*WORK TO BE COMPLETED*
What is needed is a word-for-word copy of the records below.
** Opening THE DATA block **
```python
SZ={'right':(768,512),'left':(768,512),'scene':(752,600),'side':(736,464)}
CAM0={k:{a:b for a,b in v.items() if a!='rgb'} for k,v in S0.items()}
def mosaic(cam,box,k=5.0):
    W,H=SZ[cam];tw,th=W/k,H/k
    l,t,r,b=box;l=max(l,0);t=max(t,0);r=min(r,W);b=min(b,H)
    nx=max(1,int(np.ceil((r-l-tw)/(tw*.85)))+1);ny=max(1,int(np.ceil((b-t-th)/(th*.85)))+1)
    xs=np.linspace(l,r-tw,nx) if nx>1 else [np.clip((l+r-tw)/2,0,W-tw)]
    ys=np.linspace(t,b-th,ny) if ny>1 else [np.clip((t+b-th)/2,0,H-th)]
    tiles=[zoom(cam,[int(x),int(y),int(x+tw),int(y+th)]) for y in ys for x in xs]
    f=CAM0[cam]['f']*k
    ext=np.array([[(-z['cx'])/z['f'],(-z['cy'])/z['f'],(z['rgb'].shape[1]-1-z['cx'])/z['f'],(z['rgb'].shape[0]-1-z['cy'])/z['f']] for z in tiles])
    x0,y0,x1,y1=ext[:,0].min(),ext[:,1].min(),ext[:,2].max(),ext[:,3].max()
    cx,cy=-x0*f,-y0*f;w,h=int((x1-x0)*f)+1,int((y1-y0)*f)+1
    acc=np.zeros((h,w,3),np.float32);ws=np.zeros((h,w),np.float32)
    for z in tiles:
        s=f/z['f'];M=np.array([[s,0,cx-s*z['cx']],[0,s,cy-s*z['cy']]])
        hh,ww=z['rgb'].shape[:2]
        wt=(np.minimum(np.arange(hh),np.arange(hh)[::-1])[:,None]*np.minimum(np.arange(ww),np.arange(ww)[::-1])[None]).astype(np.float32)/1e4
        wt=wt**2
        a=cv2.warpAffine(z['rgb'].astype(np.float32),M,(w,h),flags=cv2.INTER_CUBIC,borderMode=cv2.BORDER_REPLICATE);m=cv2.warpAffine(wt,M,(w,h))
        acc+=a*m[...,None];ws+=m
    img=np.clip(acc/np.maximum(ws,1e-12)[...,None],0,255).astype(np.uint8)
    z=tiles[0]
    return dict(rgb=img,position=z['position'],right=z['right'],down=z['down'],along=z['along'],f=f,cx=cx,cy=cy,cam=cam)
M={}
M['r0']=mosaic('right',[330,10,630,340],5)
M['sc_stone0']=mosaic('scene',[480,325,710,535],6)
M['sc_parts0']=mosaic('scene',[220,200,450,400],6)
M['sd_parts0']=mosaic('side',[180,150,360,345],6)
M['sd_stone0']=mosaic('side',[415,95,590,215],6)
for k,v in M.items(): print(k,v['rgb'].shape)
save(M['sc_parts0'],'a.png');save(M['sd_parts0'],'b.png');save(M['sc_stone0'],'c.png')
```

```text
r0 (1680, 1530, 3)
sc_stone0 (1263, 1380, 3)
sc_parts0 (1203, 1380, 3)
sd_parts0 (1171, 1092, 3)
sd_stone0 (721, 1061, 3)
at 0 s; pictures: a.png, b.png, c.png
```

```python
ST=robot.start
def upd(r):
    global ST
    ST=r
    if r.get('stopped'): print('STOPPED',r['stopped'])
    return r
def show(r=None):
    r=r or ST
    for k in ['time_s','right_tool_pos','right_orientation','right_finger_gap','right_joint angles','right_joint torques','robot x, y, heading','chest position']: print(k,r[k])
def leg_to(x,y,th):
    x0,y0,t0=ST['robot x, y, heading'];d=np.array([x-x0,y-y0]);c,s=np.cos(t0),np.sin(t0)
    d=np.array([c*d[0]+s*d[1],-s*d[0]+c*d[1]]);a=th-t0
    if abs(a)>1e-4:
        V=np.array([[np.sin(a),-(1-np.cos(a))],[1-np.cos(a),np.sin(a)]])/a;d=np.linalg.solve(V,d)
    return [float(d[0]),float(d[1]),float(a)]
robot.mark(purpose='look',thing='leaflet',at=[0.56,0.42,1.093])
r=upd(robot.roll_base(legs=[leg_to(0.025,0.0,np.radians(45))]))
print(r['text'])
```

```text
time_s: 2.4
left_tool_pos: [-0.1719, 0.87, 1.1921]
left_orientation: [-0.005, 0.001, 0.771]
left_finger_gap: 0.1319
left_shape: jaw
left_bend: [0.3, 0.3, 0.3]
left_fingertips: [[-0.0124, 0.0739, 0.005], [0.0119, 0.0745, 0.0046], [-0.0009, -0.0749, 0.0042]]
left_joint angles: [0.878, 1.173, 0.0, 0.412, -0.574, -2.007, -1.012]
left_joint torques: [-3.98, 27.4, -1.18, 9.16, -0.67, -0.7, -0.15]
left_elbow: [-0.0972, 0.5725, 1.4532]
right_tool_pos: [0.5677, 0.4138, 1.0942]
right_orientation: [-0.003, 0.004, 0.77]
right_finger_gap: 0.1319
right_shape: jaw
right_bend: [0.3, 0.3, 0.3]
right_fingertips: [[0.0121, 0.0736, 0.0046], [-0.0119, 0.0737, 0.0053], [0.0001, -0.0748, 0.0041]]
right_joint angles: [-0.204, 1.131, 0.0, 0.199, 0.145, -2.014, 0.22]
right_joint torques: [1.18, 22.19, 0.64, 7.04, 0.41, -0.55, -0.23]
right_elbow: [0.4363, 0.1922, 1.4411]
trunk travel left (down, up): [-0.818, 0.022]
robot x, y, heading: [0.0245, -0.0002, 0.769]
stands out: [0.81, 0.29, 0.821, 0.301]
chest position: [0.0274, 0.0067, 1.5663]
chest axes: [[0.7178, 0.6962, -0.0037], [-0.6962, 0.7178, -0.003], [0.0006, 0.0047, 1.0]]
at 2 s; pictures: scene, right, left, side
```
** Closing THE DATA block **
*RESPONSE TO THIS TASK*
```python
SZ={'right':(768,512),'left':(768,512),'scene':(752,600),'side':(736,464)}
CAM0={k:{a:b for a,b in v.items() if a!='rgb'} for k,v in S0.items()}
def mosaic(cam,box,k=5.0):
    W,H=SZ[cam];tw,th=W/k,H/k
    l,t,r,b=box;l=max(l,0);t=max(t,0);r=min(r,W);b=min(b,H)
    nx=max(1,int(np.ceil((r-l-tw)/(tw*.85)))+1);ny=max(1,int(np.ceil((b-t-th)/(th*.85)))+1)
    xs=np.linspace(l,r-tw,nx) if nx>1 else [np.clip((l+r-tw)/2,0,W-tw)]
    ys=np.linspace(t,b-th,ny) if ny>1 else [np.clip((t+b-th)/2,0,H-th)]
    tiles=[zoom(cam,[int(x),int(y),int(x+tw),int(y+th)]) for y in ys for x in xs]
    f=CAM0[cam]['f']*k
    ext=np.array([[(-z['cx'])/z['f'],(-z['cy'])/z['f'],(z['rgb'].shape[1]-1-z['cx'])/z['f'],(z['rgb'].shape[0]-1-z['cy'])/z['f']] for z in tiles])
    x0,y0,x1,y1=ext[:,0].min(),ext[:,1].min(),ext[:,2].max(),ext[:,3].max()
    cx,cy=-x0*f,-y0*f;w,h=int((x1-x0)*f)+1,int((y1-y0)*f)+1
    acc=np.zeros((h,w,3),np.float32);ws=np.zeros((h,w),np.float32)
    for z in tiles:
        s=f/z['f'];M=np.array([[s,0,cx-s*z['cx']],[0,s,cy-s*z['cy']]])
        hh,ww=z['rgb'].shape[:2]
        wt=(np.minimum(np.arange(hh),np.arange(hh)[::-1])[:,None]*np.minimum(np.arange(ww),np.arange(ww)[::-1])[None]).astype(np.float32)/1e4
        wt=wt**2
        a=cv2.warpAffine(z['rgb'].astype(np.float32),M,(w,h),flags=cv2.INTER_CUBIC,borderMode=cv2.BORDER_REPLICATE);m=cv2.warpAffine(wt,M,(w,h))
        acc+=a*m[...,None];ws+=m
    img=np.clip(acc/np.maximum(ws,1e-12)[...,None],0,255).astype(np.uint8)
    z=tiles[0]
    return dict(rgb=img,position=z['position'],right=z['right'],down=z['down'],along=z['along'],f=f,cx=cx,cy=cy,cam=cam)
M={}
M['r0']=mosaic('right',[330,10,630,340],5)
M['sc_stone0']=mosaic('scene',[480,325,710,535],6)
M['sc_parts0']=mosaic('scene',[220,200,450,400],6)
M['sd_parts0']=mosaic('side',[180,150,360,345],6)
M['sd_stone0']=mosaic('side',[415,95,590,215],6)
for k,v in M.items(): print(k,v['rgb'].shape)
save(M['sc_parts0'],'a.png');save(M['sd_parts0'],'b.png');save(M['sc_stone0'],'c.png')
```

```text
r0 (1680, 1530, 3)
sc_stone0 (1263, 1380, 3)
sc_parts0 (1203, 1380, 3)
sd_parts0 (1171, 1092, 3)
sd_stone0 (721, 1061, 3)
at 0 s; pictures: a.png, b.png, c.png
```

```python
ST=robot.start
def upd(r):
    global ST
    ST=r
    if r.get('stopped'): print('STOPPED',r['stopped'])
    return r
def show(r=None):
    r=r or ST
    for k in ['time_s','right_tool_pos','right_orientation','right_finger_gap','right_joint angles','right_joint torques','robot x, y, heading','chest position']: print(k,r[k])
def leg_to(x,y,th):
    x0,y0,t0=ST['robot x, y, heading'];d=np.array([x-x0,y-y0]);c,s=np.cos(t0),np.sin(t0)
    d=np.array([c*d[0]+s*d[1],-s*d[0]+c*d[1]]);a=th-t0
    if abs(a)>1e-4:
        V=np.array([[np.sin(a),-(1-np.cos(a))],[1-np.cos(a),np.sin(a)]])/a;d=np.linalg.solve(V,d)
    return [float(d[0]),float(d[1]),float(a)]
robot.mark(purpose='look',thing='leaflet',at=[0.56,0.42,1.093])
r=upd(robot.roll_base(legs=[leg_to(0.025,0.0,np.radians(45))]))
print(r['text'])
```

```text
time_s: 2.4
left_tool_pos: [-0.1719, 0.87, 1.1921]
left_orientation: [-0.005, 0.001, 0.771]
left_finger_gap: 0.1319
left_shape: jaw
left_bend: [0.3, 0.3, 0.3]
left_fingertips: [[-0.0124, 0.0739, 0.005], [0.0119, 0.0745, 0.0046], [-0.0009, -0.0749, 0.0042]]
left_joint angles: [0.878, 1.173, 0.0, 0.412, -0.574, -2.007, -1.012]
left_joint torques: [-3.98, 27.4, -1.18, 9.16, -0.67, -0.7, -0.15]
left_elbow: [-0.0972, 0.5725, 1.4532]
right_tool_pos: [0.5677, 0.4138, 1.0942]
right_orientation: [-0.003, 0.004, 0.77]
right_finger_gap: 0.1319
right_shape: jaw
right_bend: [0.3, 0.3, 0.3]
right_fingertips: [[0.0121, 0.0736, 0.0046], [-0.0119, 0.0737, 0.0053], [0.0001, -0.0748, 0.0041]]
right_joint angles: [-0.204, 1.131, 0.0, 0.199, 0.145, -2.014, 0.22]
right_joint torques: [1.18, 22.19, 0.64, 7.04, 0.41, -0.55, -0.23]
right_elbow: [0.4363, 0.1922, 1.4411]
trunk travel left (down, up): [-0.818, 0.022]
robot x, y, heading: [0.0245, -0.0002, 0.769]
stands out: [0.81, 0.29, 0.821, 0.301]
chest position: [0.0274, 0.0067, 1.5663]
chest axes: [[0.7178, 0.6962, -0.0037], [-0.6962, 0.7178, -0.003], [0.0006, 0.0047, 1.0]]
at 2 s; pictures: scene, right, left, side
```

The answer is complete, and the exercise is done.